Many candidates are being considered. An acre of rapeseed, for example, can produce around 130 gallons of biodiesel per year. Problematically, replacing all of the transporation fuel currently consumed in this country with rapeseed-based biodiesel would require nearly 1.4 billion acres of rapeseed fields-- more than half the total U.S. land area.

There is, however, a "crop" that is widely recognized as having the potential to meet the demands of a biodiesel-based transportation fleet without devastating the natural landscape: algae. Some varieties of these single-celled plants can contain 50 percent or more oil. And they grow much more rapidly than ordinary cultivars with doubling times that can be as short as several hours.The U.S. Department of Energy funded considerable research on biofuel production using algae after the oil shocks of the 1970s, an effort known as the Aquatic Species Program (follow link to the right). Although this DOE program was terminated in the mid-1990s, much valuable experience was gained through research and various demonstration projects. The results suggested that algae can be grown in sufficient density to provide for the production of several thousand gallons of biodiesel per acre per year—nearly a full order of magnitude better than can be expected using palm oil and almost 50 times better than rapeseed (see the Algae Productivity section for more comparisons).

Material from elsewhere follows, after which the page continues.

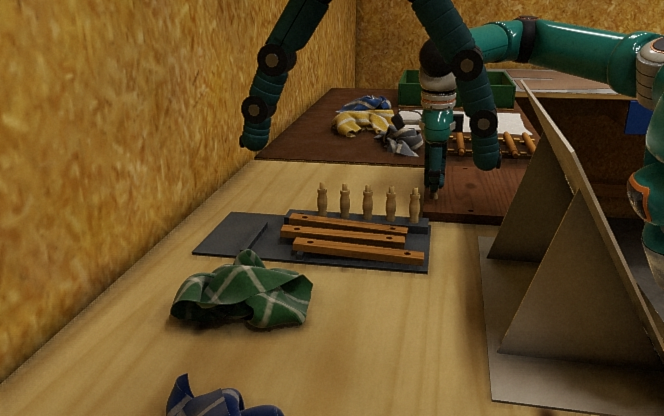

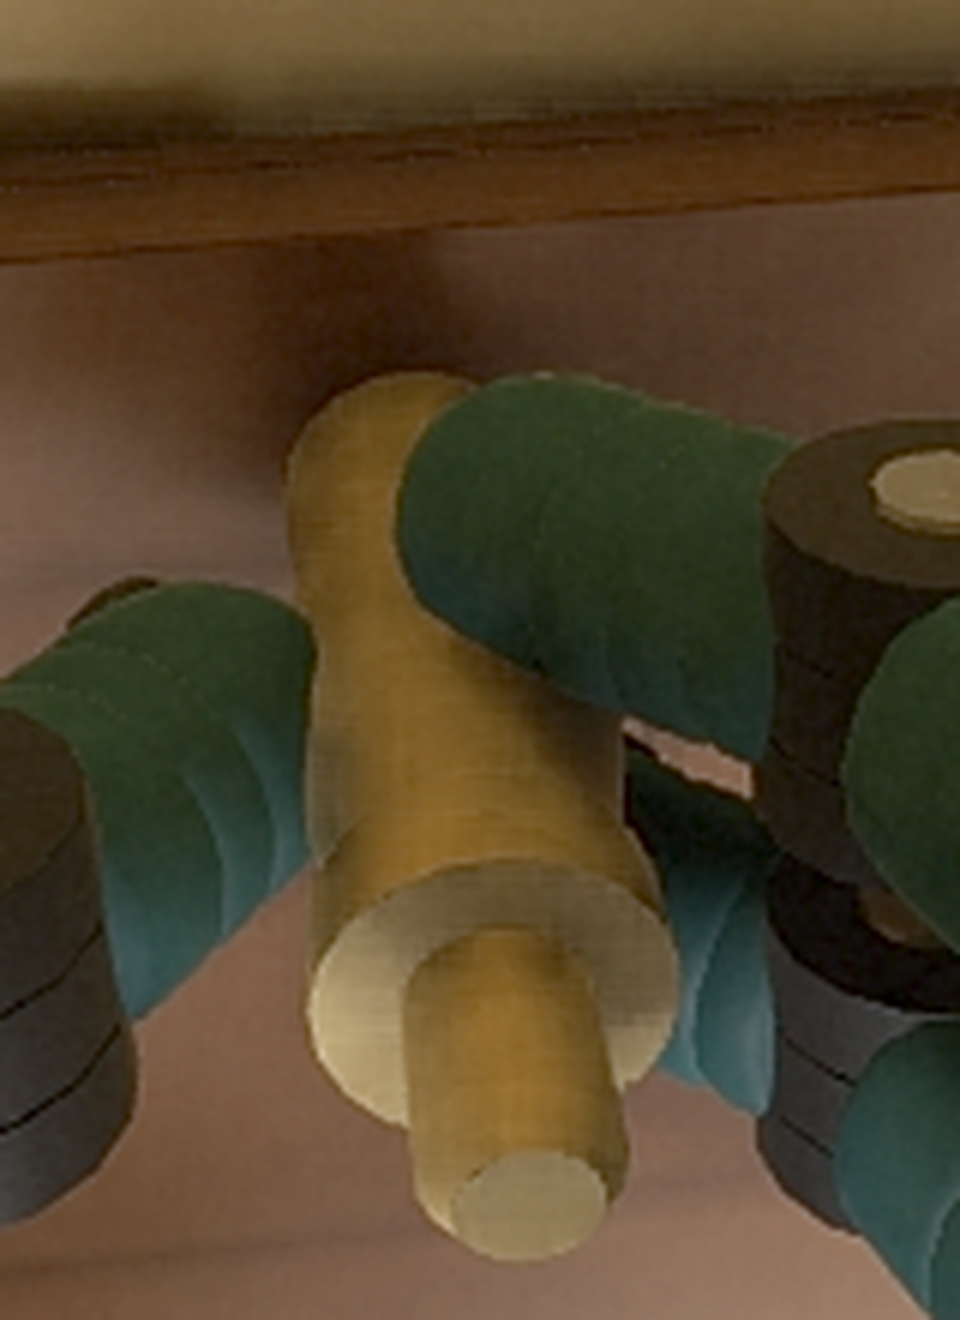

DOE's research concentrated on large open ponds (open bioreactors), which had inherent problems with wide temperature fluctuations and takeovers by invasive species of native algae. Because of this, many researchers are now concentrating on closed bioreactors which make it easier to control the algae growth. (Algae are grown in glass or plastic tubes or even plastic bags.) However, closed bioreactors are capital intensive and it is debatable whether they can ever be economically scaled up to commercial size. It is worth noting that the Japanese spent hundreds of millions of dollars attempting to develop commercially viable photobioreactors and were never successful.  More recently, the widely touted GreenFuel Technologies failed when they were unable to successfully run their system at scale.

Bebout and Associates believes that the open bioreactor concept remains the most promising technology for the commercial production of biofuels from algae. We are in the process of demonstrating that the problems encountered by the DOE researchers can be overcome in in a reasonable and cost-effective manner by utilizing existing industrial infrastructure as well as renewable resources such as solar, wind and geothermal energy.